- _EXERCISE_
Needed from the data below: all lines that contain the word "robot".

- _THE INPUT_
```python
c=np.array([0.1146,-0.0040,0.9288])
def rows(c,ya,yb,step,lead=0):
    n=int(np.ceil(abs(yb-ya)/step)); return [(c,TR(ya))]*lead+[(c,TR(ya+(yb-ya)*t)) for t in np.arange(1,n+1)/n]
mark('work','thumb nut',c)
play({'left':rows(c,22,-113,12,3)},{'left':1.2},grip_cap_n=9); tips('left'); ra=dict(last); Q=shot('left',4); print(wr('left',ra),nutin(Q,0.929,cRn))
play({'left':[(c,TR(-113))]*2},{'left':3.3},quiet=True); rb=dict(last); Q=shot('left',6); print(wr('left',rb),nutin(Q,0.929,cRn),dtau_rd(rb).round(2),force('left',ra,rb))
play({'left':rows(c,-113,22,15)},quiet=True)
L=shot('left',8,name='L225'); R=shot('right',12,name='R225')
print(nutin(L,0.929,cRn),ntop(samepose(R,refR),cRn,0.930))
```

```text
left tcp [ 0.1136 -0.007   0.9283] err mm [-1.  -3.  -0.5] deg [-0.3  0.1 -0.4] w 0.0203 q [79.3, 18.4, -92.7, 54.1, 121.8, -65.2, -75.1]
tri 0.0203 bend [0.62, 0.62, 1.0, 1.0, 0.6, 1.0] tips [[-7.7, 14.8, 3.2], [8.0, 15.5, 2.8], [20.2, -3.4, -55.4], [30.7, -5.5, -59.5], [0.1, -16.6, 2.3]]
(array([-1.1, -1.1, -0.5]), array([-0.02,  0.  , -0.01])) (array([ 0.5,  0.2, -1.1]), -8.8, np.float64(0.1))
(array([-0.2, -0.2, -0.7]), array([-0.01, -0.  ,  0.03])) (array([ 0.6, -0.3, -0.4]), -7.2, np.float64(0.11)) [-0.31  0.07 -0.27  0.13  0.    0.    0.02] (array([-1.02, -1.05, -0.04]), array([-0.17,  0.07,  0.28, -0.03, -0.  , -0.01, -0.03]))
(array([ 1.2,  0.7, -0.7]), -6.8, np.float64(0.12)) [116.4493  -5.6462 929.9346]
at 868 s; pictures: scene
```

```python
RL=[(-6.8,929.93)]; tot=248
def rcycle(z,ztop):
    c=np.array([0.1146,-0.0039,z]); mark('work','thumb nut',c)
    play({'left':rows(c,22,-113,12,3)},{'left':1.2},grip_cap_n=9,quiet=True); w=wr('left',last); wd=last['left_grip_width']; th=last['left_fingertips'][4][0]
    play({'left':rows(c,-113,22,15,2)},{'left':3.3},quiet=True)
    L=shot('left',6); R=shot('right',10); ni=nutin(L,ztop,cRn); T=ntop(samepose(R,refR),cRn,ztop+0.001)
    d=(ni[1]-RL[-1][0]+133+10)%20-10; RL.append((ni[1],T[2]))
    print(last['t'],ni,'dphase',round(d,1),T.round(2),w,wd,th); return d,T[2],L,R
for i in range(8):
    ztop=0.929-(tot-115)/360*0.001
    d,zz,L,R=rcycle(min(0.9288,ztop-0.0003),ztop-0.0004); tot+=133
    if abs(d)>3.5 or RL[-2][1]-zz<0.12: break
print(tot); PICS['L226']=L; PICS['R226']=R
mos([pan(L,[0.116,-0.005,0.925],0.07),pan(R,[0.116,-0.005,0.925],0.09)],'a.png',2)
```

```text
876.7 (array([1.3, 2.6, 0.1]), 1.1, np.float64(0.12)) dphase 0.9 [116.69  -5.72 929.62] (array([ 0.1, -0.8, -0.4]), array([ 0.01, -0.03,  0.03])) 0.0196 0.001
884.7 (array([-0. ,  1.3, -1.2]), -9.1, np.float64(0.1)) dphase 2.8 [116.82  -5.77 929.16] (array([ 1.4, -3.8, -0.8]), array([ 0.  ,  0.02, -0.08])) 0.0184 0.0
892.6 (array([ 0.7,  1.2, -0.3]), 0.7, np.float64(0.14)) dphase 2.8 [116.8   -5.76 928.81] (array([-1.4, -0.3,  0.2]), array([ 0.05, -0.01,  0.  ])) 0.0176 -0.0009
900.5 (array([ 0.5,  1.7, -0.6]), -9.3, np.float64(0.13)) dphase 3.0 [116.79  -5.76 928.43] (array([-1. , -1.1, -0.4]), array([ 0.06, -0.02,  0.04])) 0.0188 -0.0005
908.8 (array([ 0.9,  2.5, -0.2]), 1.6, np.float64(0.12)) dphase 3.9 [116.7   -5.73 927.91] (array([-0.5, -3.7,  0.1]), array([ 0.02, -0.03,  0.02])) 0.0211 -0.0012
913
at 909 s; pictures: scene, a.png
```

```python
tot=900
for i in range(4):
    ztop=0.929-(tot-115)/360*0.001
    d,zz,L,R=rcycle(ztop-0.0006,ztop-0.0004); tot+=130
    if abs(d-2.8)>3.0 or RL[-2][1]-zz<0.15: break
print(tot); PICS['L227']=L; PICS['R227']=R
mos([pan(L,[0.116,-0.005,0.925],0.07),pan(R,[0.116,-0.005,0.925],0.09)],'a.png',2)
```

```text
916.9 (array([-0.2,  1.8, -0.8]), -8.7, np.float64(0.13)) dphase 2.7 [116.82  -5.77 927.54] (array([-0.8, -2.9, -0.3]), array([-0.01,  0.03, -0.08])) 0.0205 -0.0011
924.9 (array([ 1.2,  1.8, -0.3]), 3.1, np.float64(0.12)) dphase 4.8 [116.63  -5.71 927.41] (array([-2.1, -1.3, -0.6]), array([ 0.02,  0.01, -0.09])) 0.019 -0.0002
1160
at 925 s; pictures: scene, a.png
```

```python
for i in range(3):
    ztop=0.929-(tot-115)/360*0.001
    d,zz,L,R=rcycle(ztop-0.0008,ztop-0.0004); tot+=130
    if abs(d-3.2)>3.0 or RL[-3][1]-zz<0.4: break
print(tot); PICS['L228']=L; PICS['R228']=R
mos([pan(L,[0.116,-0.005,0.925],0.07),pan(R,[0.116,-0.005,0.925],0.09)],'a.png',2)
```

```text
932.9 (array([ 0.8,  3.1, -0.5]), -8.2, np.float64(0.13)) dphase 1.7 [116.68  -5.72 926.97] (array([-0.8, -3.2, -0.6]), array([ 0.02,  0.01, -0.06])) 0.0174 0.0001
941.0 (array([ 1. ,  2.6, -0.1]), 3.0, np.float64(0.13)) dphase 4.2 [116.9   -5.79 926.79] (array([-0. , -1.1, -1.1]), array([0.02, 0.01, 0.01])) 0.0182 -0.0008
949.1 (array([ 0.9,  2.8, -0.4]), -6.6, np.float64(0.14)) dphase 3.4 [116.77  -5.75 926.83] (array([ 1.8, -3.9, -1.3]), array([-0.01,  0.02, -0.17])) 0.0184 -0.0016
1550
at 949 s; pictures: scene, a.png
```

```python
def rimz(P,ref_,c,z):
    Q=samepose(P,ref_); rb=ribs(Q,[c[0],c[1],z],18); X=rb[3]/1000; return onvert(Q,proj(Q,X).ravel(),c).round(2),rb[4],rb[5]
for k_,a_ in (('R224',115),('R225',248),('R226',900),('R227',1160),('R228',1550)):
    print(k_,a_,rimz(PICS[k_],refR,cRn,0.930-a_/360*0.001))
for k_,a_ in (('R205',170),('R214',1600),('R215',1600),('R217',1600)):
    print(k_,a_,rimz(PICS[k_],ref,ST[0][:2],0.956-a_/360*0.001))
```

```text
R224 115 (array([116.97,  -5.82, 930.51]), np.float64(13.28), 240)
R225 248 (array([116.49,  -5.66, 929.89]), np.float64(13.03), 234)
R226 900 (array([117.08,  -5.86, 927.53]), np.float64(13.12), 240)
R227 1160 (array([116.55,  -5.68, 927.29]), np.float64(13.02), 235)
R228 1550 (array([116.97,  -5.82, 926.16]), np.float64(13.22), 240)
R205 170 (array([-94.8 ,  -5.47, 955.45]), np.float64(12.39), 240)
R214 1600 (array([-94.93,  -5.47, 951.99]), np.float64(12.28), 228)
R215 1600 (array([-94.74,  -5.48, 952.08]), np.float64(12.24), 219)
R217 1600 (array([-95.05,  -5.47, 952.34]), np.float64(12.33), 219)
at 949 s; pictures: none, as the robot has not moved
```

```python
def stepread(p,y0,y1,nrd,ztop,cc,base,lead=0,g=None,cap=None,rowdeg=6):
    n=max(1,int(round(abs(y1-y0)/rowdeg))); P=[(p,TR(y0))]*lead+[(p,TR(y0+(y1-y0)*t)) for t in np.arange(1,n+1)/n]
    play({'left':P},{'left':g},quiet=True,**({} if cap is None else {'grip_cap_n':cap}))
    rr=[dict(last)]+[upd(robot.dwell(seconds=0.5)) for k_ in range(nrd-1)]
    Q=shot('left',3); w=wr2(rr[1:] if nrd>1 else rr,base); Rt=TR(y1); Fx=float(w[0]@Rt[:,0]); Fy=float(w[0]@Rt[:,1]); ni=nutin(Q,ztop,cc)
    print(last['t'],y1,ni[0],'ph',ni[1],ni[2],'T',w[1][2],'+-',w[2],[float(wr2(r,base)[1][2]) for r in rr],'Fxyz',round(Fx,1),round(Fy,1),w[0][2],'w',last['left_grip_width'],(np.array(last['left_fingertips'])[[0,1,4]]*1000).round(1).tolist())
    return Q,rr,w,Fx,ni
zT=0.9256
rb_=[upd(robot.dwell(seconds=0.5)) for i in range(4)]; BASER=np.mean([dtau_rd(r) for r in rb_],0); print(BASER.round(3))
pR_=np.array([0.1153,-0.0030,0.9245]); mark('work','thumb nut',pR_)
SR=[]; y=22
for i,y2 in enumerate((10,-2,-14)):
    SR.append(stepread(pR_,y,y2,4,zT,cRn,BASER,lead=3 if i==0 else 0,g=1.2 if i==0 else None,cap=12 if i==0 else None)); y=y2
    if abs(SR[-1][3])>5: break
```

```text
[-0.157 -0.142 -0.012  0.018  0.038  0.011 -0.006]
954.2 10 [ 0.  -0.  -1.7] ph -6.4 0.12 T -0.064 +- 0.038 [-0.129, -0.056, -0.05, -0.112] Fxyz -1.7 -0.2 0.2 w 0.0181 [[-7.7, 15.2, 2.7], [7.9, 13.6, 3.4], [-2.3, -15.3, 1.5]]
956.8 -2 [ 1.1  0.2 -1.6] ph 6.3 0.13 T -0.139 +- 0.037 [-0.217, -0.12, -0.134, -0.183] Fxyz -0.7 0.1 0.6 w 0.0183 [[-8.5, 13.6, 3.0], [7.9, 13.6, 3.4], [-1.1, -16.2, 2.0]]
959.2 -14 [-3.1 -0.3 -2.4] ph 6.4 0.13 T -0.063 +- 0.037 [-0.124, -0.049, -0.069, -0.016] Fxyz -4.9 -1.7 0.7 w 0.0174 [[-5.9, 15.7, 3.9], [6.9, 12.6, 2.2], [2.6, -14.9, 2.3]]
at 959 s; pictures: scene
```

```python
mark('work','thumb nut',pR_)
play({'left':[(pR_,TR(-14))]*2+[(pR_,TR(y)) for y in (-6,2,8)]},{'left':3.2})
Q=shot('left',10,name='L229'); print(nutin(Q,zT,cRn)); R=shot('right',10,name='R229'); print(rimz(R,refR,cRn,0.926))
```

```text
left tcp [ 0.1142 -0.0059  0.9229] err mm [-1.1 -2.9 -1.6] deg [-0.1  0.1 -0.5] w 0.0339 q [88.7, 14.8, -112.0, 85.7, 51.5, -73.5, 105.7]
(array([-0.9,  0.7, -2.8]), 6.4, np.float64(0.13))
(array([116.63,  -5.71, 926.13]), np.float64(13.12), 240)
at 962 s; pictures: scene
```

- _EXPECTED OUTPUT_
at 949 s; pictures: none, as the robot has not moved
    rr=[dict(last)]+[upd(robot.dwell(seconds=0.5)) for k_ in range(nrd-1)]
rb_=[upd(robot.dwell(seconds=0.5)) for i in range(4)]; BASER=np.mean([dtau_rd(r) for r in rb_],0); print(BASER.round(3))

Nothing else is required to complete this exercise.